I left off last time saying that we have
two big issues to address with regard to hypoxia as a cause or exacerbating
factor in cancer:
- What causes tissue to become hypoxic?
- Is there a role for hyperbaric oxygen therapy in fighting cancer?
Let’s tackle them in order.
To be honest with you, I still don’t
know which comes first: low oxygen, or mitochondrial dysfunction. The fact is,
even when there’s plenty of oxygen available,
if the mitochondria are malfunctioning, they can’t use it. But what if what’s causing
the mitochondria to malfunction is insufficient oxygen? (I told you last time this stuff is complicated!)
It almost doesn’t matter, right? The bottom line is, whether the tissue is hypoxic or
not, the mitochondria are not using
whatever oxygen might be present. (Well, they’re using some of it. Remember, kids, when it comes to biology and
biochemistry, there are very rarely any absolutes, yes or no, on or off. Things aren't binary, but rather, there's a balancing act.
Even cancer cells have some
mitochondria that are okay; it’s just that the majority of them are messed up.)
I just have a hard time wrapping my head
around it all. Think about angiogenesis: the creation of blood vessels
specifically so that the cancerous tissue ensures it has a steady supply of
fuel and nutrients. But what does blood carry besides fuel and nutrients? OXYGEN. So you would think that
angiogenesis would give cancer cells more
oxygen, not less.
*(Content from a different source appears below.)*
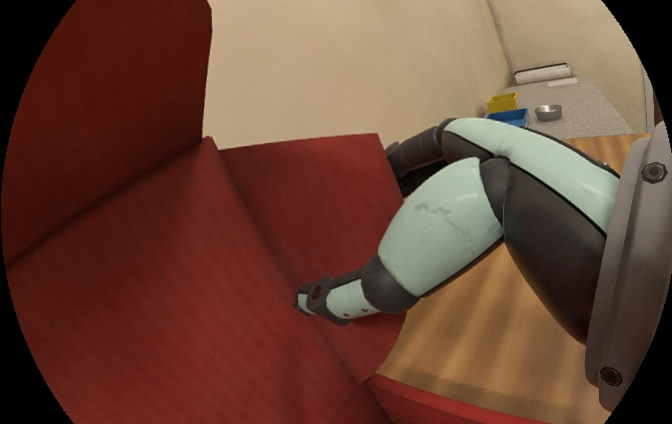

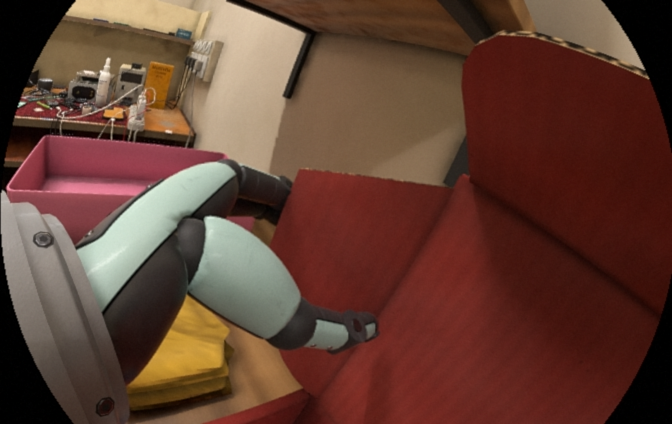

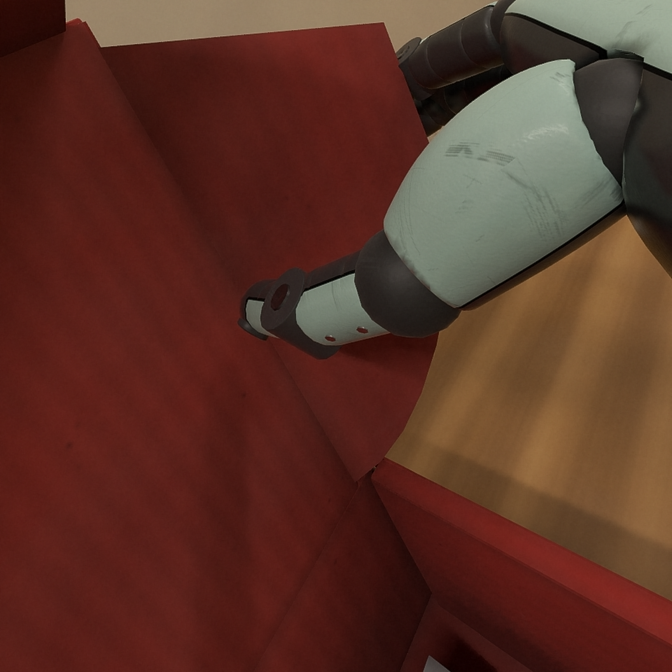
So going one step further, this being the case, it seems like
the mitochondrial dysfunction comes first, because theoretically, there should
be sufficient oxygen delivery to the cancer cells, what with all those blood
vessels they created for their own nefarious purposes. So there is sufficient oxygen (“normoxia”), yet
we have hypoxia-inducible factors out the yin-yang upregulating all sorts of
nasty pathways and reactions in these cells to keep themselves alive because
they think they’re hypoxic. And the
reason they think they’re hypoxic is
because the mitochondria aren’t using
the oxygen. (That’s my logic, anyway. I told you there was going to be a lot of
wild speculation here, and so it begins.)
I shared a quote last time
that explained why some tumors are truly hypoxic: “…rapidly growing tumours are
typically characterized by disorganized vasculature with an abnormal leaky and
tortuous structure. These rapidly growing tumours also exhibit hypoxic
intratumoral regions that did not supply sufficient oxygen and nutrients to
cells and require a high adaptation of cancer cells for their survival.” (Mimeault & Batra, 2013)
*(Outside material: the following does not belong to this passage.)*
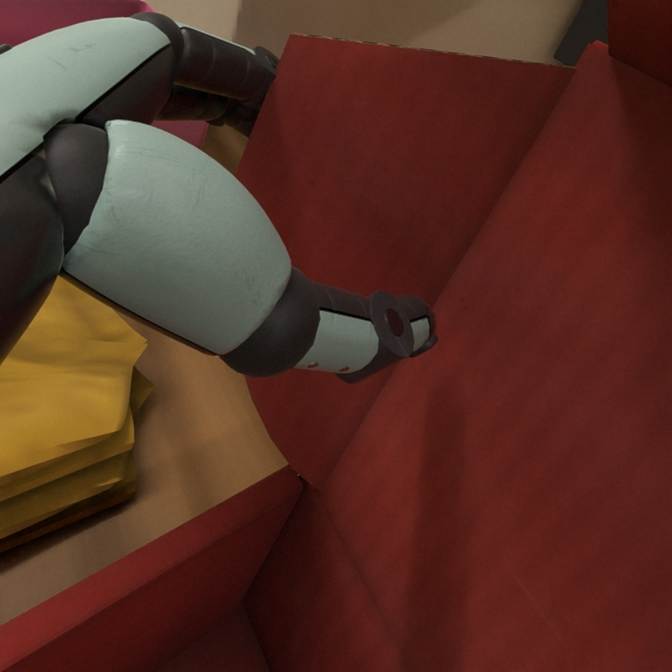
Rather than go on and on in
my weird, circular logic, and not arrive at any answers, let’s move on to
something else I can speculate really wildly about. I mentioned last time that
I had asked Raphi Sirt a few questions about all this, because I knew he knew
more about it than I do. Some of the questions I asked him were—at least in my
opinion—somewhat rudimentary. As if I should have already known the answers,
but I didn’t. I felt like an idiot asking, but it turns out they were actually
very good questions. I was seriously a little embarrassed at what I asked,
because I didn’t know if they were silly questions or not. I was really afraid
they were. (I even asked if he was laughing at me after reading them.) But
here’s Raphi’s response:
“First off, no one’s laughing at you - and if they are,
they just haven’t thought about all this as deeply as you have. :) The
simplest ‘child-like’ questions are the biggies…the ones the best scientists
try to answer because although they’re simple to formulate, finding answers to
them is incredibly hard.”
So I didn’t come off as a total idiot. Nice!
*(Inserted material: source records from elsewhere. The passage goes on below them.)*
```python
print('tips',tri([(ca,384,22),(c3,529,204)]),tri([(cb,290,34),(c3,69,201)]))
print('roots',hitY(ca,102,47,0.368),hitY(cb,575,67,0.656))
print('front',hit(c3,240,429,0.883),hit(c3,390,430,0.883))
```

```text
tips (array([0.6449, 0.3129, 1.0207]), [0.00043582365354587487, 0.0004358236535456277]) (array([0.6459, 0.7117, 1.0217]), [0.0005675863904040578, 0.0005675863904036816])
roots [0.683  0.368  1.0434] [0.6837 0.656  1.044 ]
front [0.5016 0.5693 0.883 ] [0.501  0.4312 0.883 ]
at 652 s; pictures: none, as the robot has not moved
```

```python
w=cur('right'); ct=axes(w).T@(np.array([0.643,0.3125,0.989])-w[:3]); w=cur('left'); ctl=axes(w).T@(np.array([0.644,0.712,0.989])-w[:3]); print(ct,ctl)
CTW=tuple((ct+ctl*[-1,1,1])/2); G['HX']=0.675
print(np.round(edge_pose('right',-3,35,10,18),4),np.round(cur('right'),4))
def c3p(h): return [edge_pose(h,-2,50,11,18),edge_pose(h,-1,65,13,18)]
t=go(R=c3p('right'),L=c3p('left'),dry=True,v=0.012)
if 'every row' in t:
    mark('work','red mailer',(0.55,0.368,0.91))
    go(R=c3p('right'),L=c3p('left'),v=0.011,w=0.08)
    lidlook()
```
Among many other details, I asked him
about the angiogenesis thing:
Q: If tumors show angiogenesis and
increase their blood supply, you would think that would give them more oxygen, not less, right?
A: That’s an astute question. Yes, it
has to do with their dysfunctional mitochondria.
I
knew it! (So it does look like the
mitochondrial dysfunction comes first. At least sometimes. Like I said: no absolutes. Especially not with cancer.)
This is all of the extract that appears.